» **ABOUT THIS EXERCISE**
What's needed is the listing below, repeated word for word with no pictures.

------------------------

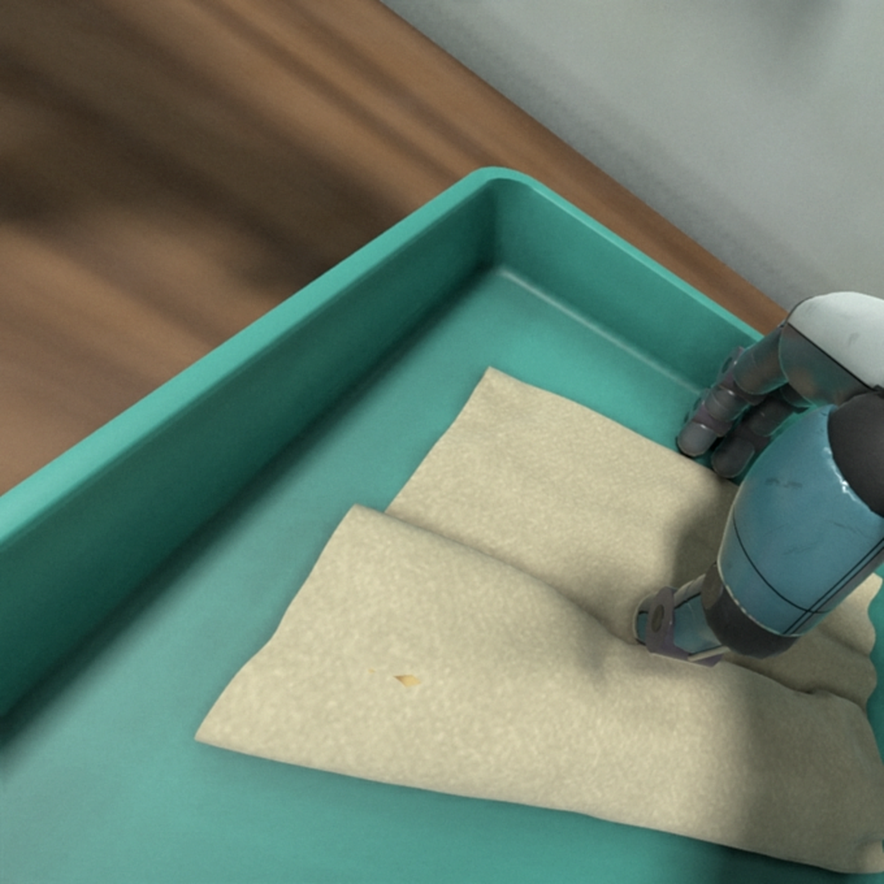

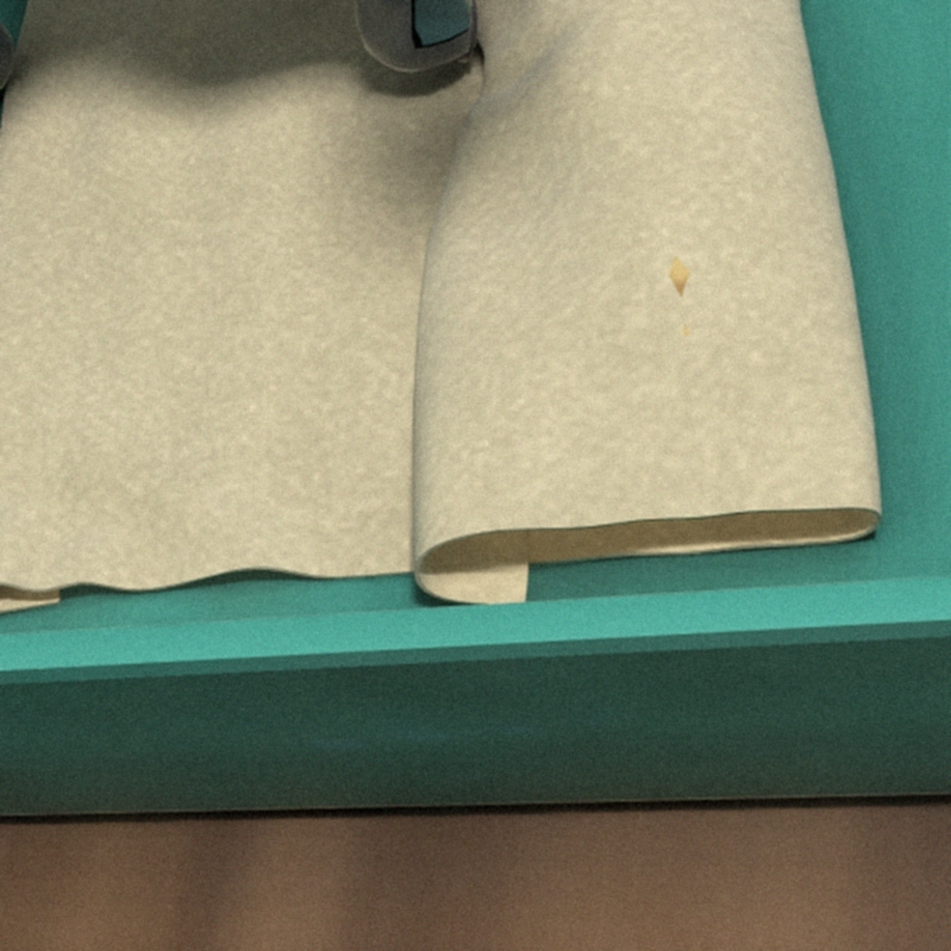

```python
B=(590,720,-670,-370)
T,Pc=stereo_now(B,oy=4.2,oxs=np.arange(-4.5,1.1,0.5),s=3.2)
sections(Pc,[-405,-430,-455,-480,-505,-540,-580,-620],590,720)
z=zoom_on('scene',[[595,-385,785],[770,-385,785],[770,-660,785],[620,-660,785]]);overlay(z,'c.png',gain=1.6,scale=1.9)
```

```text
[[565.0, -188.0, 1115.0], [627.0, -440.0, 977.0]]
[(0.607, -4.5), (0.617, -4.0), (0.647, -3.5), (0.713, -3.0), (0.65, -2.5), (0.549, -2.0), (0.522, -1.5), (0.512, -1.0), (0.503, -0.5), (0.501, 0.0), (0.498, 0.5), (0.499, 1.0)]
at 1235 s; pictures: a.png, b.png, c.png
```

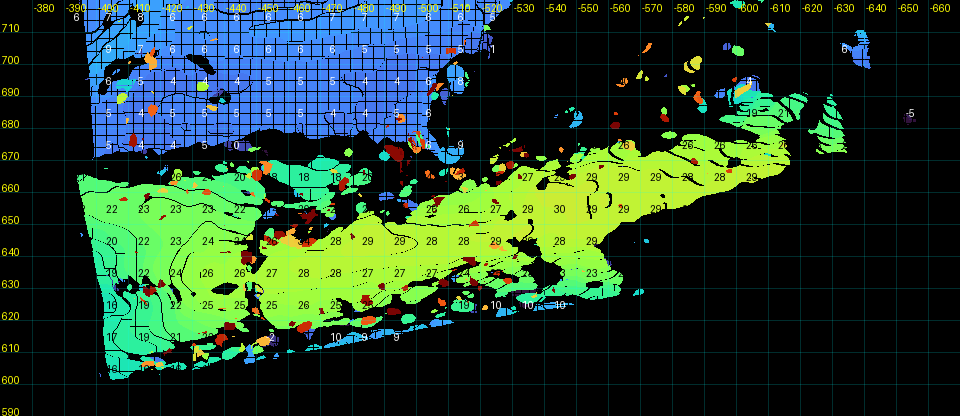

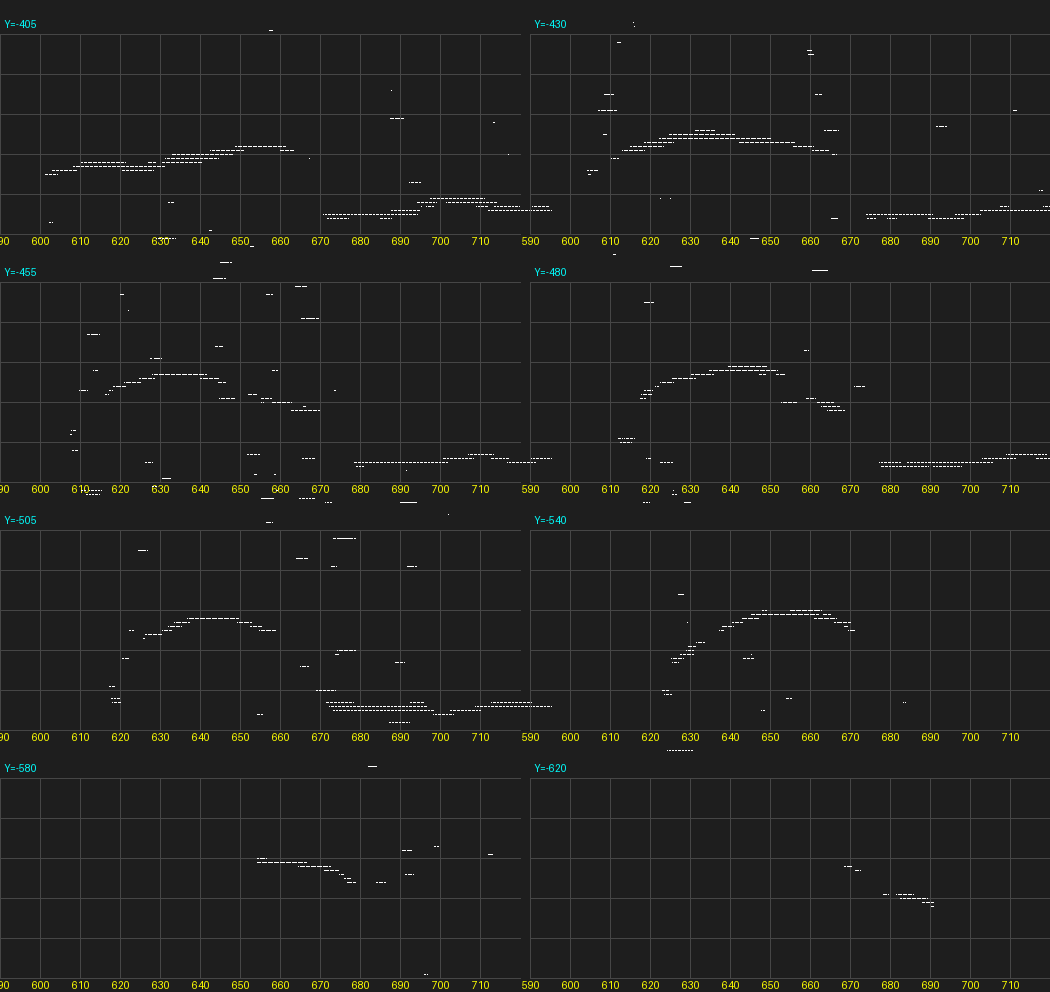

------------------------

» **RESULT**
```python
B=(590,720,-670,-370)
T,Pc=stereo_now(B,oy=4.2,oxs=np.arange(-4.5,1.1,0.5),s=3.2)
sections(Pc,[-405,-430,-455,-480,-505,-540,-580,-620],590,720)
z=zoom_on('scene',[[595,-385,785],[770,-385,785],[770,-660,785],[620,-660,785]]);overlay(z,'c.png',gain=1.6,scale=1.9)
```

```text
[[565.0, -188.0, 1115.0], [627.0, -440.0, 977.0]]
[(0.607, -4.5), (0.617, -4.0), (0.647, -3.5), (0.713, -3.0), (0.65, -2.5), (0.549, -2.0), (0.522, -1.5), (0.512, -1.0), (0.503, -0.5), (0.501, 0.0), (0.498, 0.5), (0.499, 1.0)]
at 1235 s; pictures: a.png, b.png, c.png
```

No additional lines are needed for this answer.